People always tell me how amazed they are that I’ve been able to endure the challenges of my life. These past months have taught me an invaluable lesson. The amazing ones are those who’ve spent hours and hours at my bedside. I’m sure they’ve felt as helpless and out of control as I did, and yet they stayed still.

This experience has also reminded me that a little understanding goes a long way. Trading places with Kolette has helped me understand her point of view. It’s allowed me to understand how she felt in those dark days after my accident, and helped me to realize why she was motivated to push hard when I felt she’d already pushed too much. This understanding helps me appreciate and love her all the more.

Similarly, the prejudice and judgment that exists in the world today can be as easily removed if people will simply try to see things from “other sides.” When we look at others and don’t understand why they seemingly get all the breaks, have all the chances, or get to live a life that we perceive is free of difficulty and strife, we have to try and see things from their point of view. The more we see their side, the more we will understand. That understanding will breed love and remove hate. It will spread humility and alleviate pride. It will bring compassion and eschew cruelty.
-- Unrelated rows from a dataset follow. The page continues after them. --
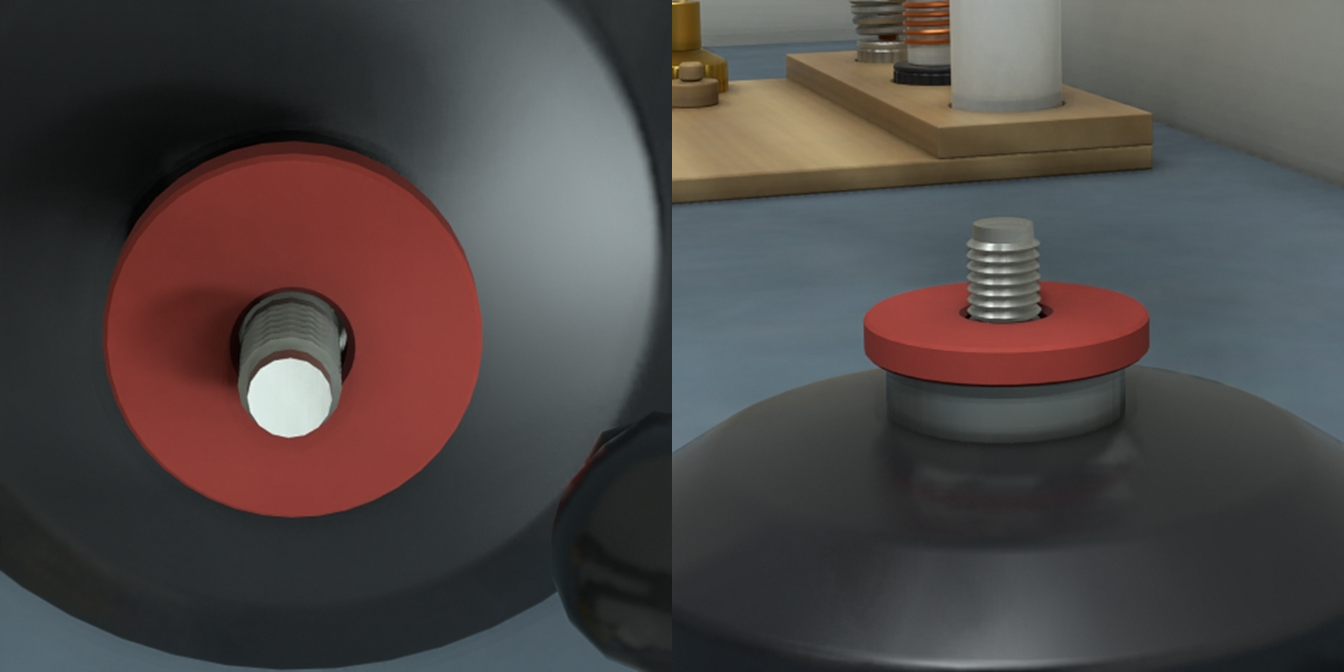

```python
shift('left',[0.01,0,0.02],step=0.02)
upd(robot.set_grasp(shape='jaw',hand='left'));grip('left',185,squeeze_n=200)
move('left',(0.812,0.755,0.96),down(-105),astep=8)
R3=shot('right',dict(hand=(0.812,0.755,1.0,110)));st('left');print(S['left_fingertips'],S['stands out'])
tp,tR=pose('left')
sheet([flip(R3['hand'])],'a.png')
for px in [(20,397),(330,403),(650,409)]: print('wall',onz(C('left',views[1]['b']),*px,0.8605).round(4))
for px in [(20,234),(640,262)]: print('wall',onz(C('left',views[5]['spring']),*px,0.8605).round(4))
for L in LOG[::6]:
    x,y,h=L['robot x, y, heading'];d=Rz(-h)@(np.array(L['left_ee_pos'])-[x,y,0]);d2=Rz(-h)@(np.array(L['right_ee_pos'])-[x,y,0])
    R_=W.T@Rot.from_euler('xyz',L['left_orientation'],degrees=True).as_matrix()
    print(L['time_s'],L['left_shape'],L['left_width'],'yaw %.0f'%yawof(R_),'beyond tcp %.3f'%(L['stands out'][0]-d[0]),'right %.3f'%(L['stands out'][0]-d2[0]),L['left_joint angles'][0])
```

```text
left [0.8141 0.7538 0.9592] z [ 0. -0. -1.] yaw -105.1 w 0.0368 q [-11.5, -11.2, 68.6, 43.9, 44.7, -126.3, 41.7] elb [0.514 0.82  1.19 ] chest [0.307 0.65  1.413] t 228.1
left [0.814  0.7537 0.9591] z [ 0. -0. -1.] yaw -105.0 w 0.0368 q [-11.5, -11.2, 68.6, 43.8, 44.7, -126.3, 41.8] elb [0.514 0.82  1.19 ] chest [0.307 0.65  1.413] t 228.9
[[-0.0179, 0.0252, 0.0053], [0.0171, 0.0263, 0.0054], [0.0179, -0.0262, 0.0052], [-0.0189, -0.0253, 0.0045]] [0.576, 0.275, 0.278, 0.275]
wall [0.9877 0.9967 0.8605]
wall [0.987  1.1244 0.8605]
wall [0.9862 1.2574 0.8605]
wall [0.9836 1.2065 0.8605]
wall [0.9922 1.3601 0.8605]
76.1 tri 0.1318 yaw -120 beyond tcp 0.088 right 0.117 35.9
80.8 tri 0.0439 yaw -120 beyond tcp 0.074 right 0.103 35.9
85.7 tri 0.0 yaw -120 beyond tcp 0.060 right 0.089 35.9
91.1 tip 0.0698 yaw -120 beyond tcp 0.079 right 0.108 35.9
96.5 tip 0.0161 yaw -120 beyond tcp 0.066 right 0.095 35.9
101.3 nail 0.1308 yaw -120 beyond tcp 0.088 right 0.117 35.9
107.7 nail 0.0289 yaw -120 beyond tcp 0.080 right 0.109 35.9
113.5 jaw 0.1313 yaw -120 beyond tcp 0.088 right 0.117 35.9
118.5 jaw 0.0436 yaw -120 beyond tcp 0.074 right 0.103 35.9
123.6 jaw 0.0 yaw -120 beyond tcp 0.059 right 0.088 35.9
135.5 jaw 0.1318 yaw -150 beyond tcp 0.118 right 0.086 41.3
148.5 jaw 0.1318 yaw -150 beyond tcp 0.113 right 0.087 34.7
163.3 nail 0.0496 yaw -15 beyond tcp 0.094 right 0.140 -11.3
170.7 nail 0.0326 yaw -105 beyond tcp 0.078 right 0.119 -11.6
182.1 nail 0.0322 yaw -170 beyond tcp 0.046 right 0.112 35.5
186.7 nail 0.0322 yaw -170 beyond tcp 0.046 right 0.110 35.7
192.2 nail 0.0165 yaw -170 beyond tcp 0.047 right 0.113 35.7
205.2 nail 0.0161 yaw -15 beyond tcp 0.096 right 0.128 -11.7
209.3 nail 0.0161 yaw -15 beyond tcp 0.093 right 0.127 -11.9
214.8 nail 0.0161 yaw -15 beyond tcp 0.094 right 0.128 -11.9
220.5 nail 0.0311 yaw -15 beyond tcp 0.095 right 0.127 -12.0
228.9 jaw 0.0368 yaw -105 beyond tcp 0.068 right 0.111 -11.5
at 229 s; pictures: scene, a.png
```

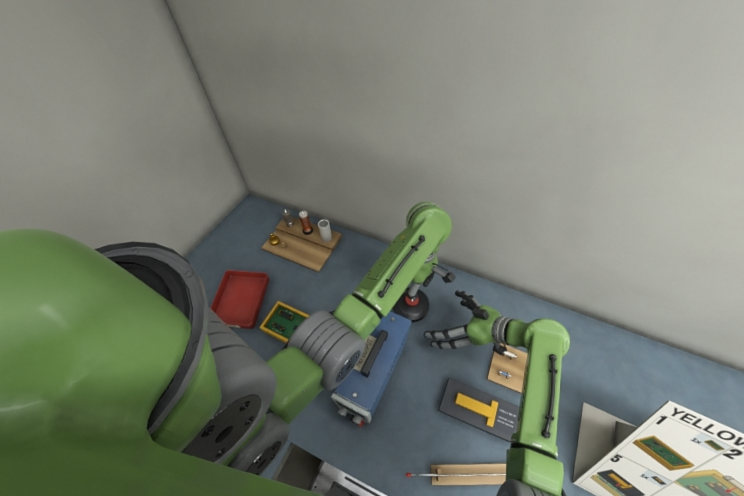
At the end of the day this experience has taught me that two things are true. First, I am truly blessed to have people like my sweet wife and wonderful mother who have spent hours at my bedside to show their support and let me know that I was loved. Second, even though it’s often hard, I like my life. I’m lucky and blessed. I want to try and concentrate on how wonderful my side of this existence is and quit worrying about everybody else. I want to fill my heart with gratitude and rid it of judgment.

For, when it’s all said and done, I’ll stay on my side of the bed thank you. For the “other sides” out there are simply far more difficult than advertised.